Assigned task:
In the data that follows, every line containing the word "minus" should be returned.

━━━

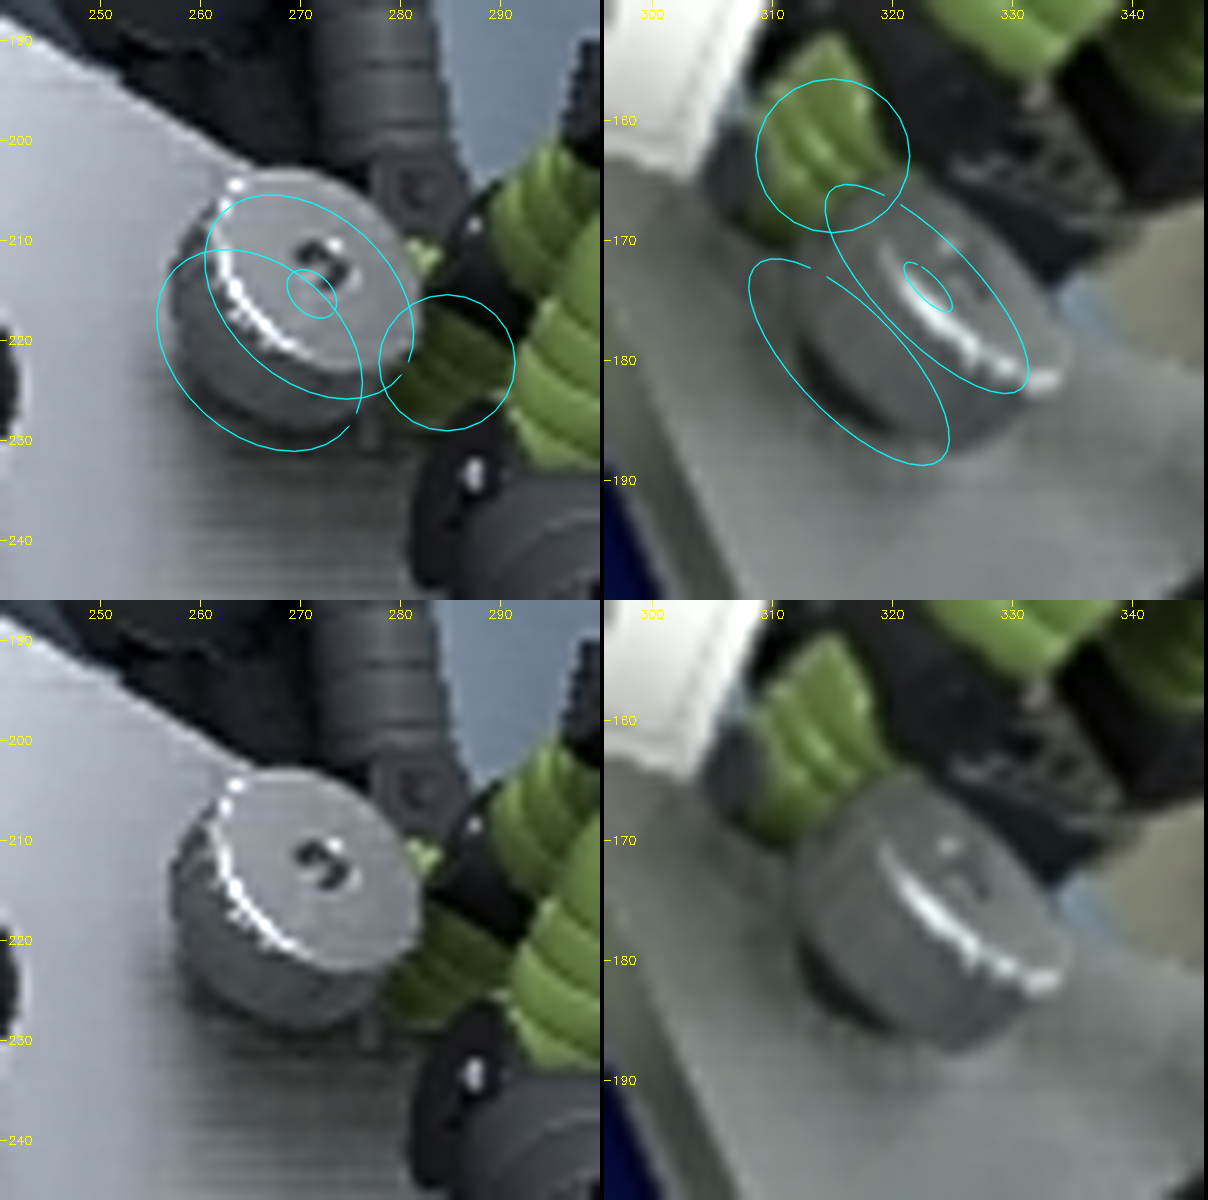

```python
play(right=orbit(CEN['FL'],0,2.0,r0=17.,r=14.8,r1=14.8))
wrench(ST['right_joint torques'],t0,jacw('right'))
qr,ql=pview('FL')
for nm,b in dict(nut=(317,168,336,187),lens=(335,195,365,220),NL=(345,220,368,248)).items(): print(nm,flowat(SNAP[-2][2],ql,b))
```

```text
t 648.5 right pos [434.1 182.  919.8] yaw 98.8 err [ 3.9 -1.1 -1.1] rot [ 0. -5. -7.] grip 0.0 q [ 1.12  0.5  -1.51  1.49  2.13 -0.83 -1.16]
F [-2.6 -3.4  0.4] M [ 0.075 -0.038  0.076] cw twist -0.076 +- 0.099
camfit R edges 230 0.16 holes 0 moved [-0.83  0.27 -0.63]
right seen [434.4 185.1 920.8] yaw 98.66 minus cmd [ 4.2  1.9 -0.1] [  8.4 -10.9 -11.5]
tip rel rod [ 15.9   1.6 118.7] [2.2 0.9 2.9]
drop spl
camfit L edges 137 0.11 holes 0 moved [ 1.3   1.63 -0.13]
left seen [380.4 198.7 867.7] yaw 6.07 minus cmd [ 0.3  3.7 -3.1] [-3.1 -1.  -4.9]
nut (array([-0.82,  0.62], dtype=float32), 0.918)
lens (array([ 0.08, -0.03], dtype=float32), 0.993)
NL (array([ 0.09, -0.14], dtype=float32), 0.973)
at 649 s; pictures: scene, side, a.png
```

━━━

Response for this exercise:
right seen [434.4 185.1 920.8] yaw 98.66 minus cmd [ 4.2  1.9 -0.1] [  8.4 -10.9 -11.5]
left seen [380.4 198.7 867.7] yaw 6.07 minus cmd [ 0.3  3.7 -3.1] [-3.1 -1.  -4.9]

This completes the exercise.